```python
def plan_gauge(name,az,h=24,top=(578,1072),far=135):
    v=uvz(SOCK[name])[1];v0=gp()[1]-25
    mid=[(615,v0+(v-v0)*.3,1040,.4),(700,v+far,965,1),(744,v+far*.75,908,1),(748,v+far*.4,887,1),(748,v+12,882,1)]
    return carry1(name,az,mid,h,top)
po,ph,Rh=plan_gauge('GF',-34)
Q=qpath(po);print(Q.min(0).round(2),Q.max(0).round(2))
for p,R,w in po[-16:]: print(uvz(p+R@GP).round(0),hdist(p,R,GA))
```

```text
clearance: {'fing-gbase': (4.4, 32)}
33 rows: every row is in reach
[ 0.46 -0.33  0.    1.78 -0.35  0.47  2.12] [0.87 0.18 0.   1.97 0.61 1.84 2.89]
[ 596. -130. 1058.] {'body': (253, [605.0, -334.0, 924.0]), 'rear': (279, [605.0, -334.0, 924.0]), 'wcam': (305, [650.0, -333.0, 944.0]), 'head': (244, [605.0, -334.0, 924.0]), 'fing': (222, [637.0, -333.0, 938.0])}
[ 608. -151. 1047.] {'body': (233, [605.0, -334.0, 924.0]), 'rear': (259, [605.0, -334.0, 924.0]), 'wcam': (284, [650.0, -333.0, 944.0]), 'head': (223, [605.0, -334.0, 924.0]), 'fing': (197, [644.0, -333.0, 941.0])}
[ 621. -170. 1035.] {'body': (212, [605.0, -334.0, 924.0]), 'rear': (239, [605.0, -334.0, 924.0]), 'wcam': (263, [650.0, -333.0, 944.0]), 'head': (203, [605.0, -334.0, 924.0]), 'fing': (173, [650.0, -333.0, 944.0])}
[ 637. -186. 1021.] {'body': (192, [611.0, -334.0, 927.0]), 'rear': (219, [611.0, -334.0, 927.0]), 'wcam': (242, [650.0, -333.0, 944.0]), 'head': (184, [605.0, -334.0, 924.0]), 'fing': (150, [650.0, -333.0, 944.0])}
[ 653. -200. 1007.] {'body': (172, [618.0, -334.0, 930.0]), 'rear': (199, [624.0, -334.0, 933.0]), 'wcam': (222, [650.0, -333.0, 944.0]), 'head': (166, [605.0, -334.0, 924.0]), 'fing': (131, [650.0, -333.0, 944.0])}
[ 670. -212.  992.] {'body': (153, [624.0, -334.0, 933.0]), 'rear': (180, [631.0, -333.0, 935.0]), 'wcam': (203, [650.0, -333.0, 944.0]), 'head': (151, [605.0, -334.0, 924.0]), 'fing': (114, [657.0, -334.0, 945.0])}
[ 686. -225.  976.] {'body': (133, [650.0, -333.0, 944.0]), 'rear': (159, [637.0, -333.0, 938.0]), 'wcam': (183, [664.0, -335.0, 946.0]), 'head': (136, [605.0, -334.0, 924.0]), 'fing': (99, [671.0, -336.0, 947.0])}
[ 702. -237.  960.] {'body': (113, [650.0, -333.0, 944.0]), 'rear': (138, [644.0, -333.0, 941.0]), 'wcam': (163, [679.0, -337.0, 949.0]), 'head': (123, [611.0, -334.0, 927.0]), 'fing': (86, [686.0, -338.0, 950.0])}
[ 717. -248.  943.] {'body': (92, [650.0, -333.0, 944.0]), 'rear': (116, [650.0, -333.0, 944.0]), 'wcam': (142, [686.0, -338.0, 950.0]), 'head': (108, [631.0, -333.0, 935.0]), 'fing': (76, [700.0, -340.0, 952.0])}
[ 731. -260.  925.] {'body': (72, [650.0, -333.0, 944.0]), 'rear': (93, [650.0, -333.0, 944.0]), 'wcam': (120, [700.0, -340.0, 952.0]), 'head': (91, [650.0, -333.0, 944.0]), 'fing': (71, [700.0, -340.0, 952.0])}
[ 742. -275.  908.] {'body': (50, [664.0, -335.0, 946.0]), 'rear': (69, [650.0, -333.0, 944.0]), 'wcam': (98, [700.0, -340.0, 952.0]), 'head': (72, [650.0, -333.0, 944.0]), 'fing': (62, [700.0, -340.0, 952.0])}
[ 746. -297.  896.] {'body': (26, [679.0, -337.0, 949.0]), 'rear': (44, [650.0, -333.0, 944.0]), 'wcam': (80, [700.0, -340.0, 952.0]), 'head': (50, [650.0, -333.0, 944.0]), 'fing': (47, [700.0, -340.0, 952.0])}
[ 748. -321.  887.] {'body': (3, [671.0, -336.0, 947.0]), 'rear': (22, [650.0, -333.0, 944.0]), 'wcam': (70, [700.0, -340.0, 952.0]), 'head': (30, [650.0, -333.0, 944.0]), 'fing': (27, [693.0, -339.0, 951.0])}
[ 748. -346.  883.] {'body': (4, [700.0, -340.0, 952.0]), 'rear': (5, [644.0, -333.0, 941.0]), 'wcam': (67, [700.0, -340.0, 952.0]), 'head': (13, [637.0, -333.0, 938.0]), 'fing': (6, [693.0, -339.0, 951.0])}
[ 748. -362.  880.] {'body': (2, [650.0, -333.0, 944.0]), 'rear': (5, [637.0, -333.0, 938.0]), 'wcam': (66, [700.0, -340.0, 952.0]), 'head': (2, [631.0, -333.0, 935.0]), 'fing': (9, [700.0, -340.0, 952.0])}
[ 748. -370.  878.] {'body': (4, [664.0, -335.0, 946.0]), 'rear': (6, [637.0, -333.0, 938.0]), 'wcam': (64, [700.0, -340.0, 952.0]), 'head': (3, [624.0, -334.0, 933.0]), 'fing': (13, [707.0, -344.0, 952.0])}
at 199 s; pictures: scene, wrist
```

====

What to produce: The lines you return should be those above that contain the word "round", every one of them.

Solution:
Q=qpath(po);print(Q.min(0).round(2),Q.max(0).round(2))
for p,R,w in po[-16:]: print(uvz(p+R@GP).round(0),hdist(p,R,GA))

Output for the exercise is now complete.